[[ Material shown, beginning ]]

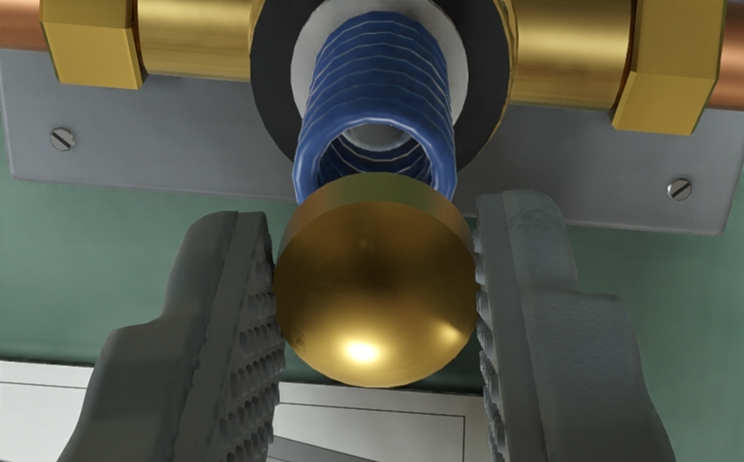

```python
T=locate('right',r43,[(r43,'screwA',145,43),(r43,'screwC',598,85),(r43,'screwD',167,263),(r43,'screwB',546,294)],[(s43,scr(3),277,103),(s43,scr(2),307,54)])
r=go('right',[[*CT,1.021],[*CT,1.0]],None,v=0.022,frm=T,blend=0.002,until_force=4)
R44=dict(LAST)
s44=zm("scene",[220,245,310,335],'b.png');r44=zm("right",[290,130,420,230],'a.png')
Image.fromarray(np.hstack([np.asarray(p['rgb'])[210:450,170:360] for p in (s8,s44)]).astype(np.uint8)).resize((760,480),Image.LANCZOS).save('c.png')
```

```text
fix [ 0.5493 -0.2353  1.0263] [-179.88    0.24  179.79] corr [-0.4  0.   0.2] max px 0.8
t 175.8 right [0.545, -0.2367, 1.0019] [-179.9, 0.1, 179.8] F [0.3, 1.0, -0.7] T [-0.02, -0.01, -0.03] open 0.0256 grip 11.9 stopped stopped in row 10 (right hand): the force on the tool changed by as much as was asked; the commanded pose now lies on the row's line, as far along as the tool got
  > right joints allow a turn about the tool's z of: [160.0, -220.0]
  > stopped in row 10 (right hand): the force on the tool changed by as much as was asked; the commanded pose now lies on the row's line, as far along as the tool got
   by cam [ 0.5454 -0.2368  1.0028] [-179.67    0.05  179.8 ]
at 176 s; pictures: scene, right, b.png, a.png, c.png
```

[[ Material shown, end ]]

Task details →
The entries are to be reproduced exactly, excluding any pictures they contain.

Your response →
```python
T=locate('right',r43,[(r43,'screwA',145,43),(r43,'screwC',598,85),(r43,'screwD',167,263),(r43,'screwB',546,294)],[(s43,scr(3),277,103),(s43,scr(2),307,54)])
r=go('right',[[*CT,1.021],[*CT,1.0]],None,v=0.022,frm=T,blend=0.002,until_force=4)
R44=dict(LAST)
s44=zm("scene",[220,245,310,335],'b.png');r44=zm("right",[290,130,420,230],'a.png')
Image.fromarray(np.hstack([np.asarray(p['rgb'])[210:450,170:360] for p in (s8,s44)]).astype(np.uint8)).resize((760,480),Image.LANCZOS).save('c.png')
```

```text
fix [ 0.5493 -0.2353  1.0263] [-179.88    0.24  179.79] corr [-0.4  0.   0.2] max px 0.8
t 175.8 right [0.545, -0.2367, 1.0019] [-179.9, 0.1, 179.8] F [0.3, 1.0, -0.7] T [-0.02, -0.01, -0.03] open 0.0256 grip 11.9 stopped stopped in row 10 (right hand): the force on the tool changed by as much as was asked; the commanded pose now lies on the row's line, as far along as the tool got
  > right joints allow a turn about the tool's z of: [160.0, -220.0]
  > stopped in row 10 (right hand): the force on the tool changed by as much as was asked; the commanded pose now lies on the row's line, as far along as the tool got
   by cam [ 0.5454 -0.2368  1.0028] [-179.67    0.05  179.8 ]
at 176 s; pictures: scene, right, b.png, a.png, c.png
```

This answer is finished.